Stattdessen soll es ein bisschen werden wie früher: Die Kleinen gegen die Großen im Stadion des Außenseiters, eine eingeschränkte Anzahl an Fans auf den Rängen und die Chance auf Momente, bei denen nach 90 oder 120 Minuten ein unerwarteter Sieger gekürt wird. Einen solchen Moment hatte es zuletzt im Januar gegeben, als Titelverteidiger Bayern im Schneeregen von Kiel nach Elfmeterschießen denkwürdig ausschied.
Erledigt ist das Corona-Thema aber längst nicht, das bewies gerade der Dienstag. Ein Spieler des Bremer SV wurde positiv auf das Virus getestet, wie der Sportliche Leiter Ralf Voigt der Deutschen Presse-Agentur bestätigte. «Wir haben daraufhin am Dienstagfrüh weitere PCR-Tests bei allen Spielern, Trainern und Betreuern durchgeführt. Wir sind in enger Abstimmung mit dem Gesundheitsamt und dem DFB und warten jetzt auf die Ergebnisse», sagte Voigt.
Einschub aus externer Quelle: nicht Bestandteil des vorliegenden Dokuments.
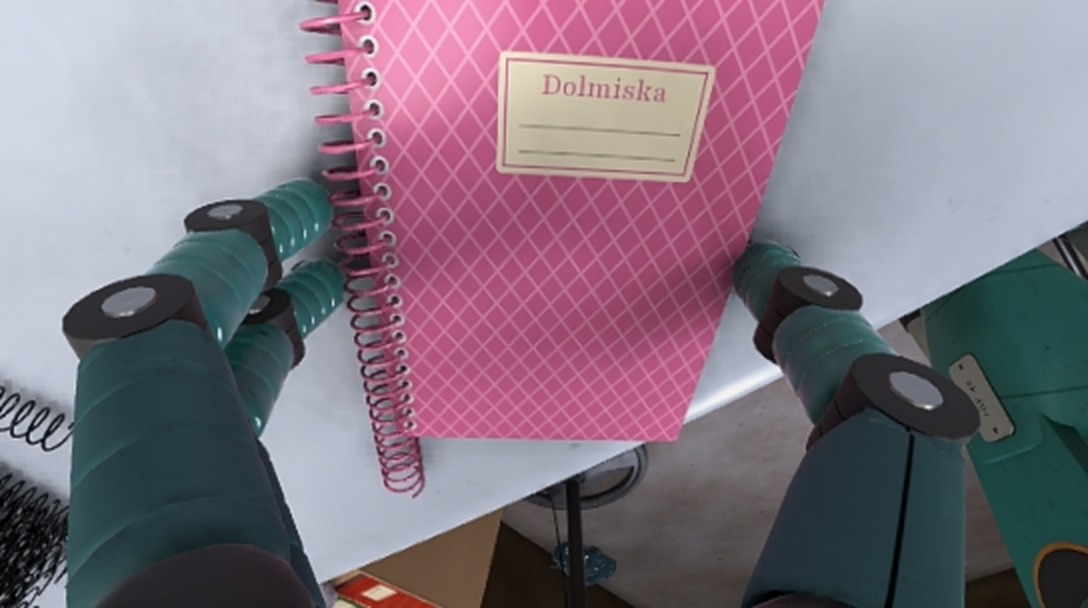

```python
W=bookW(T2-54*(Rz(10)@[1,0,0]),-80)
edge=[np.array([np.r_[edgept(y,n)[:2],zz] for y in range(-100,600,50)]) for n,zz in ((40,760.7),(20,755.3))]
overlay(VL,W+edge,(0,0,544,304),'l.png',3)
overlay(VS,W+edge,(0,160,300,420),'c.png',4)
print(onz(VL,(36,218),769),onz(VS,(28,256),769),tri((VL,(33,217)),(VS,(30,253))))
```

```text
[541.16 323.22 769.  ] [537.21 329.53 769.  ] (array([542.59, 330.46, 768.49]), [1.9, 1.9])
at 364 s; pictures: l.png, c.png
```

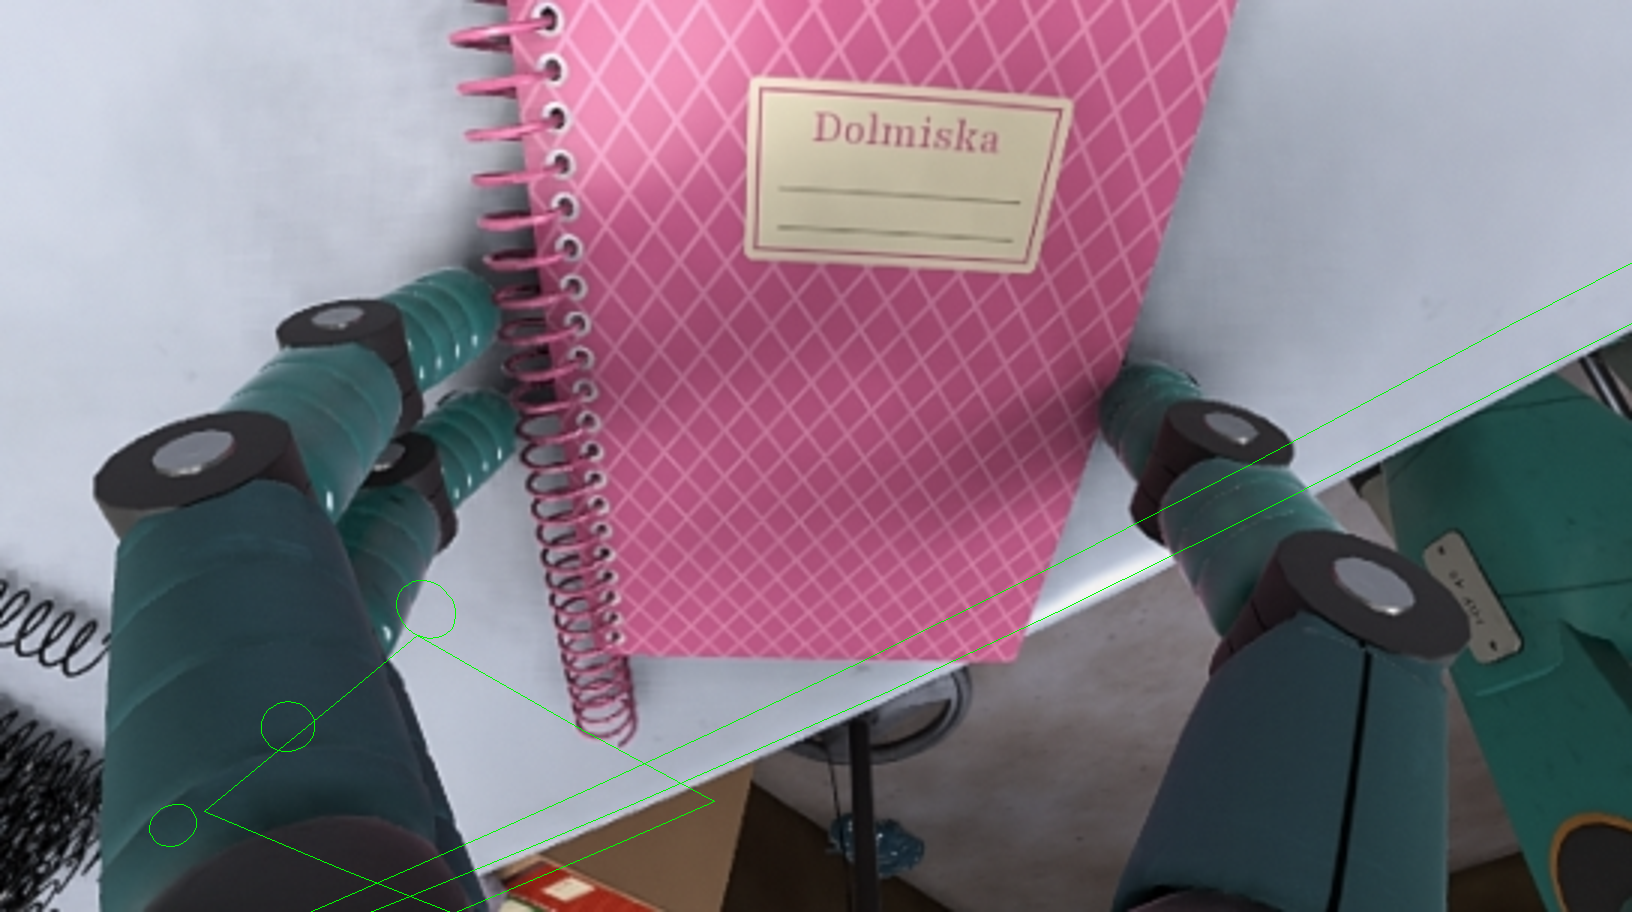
Abgesehen von den jüngsten Vorkommnissen ist die Vorfreude des Amateurclubs auf die einmalige Chance riesig. «Es ist tatsächlich einfach geil. Megageil», kommentierte Trainer Benjamin Eta das große Los. Bayern-Coach Nagelsmann, für den die Partie in Bremen nur eine Pflichterfüllung darstellt, sei sein «absoluter Lieblingstrainer», sagte Eta voller Begeisterung.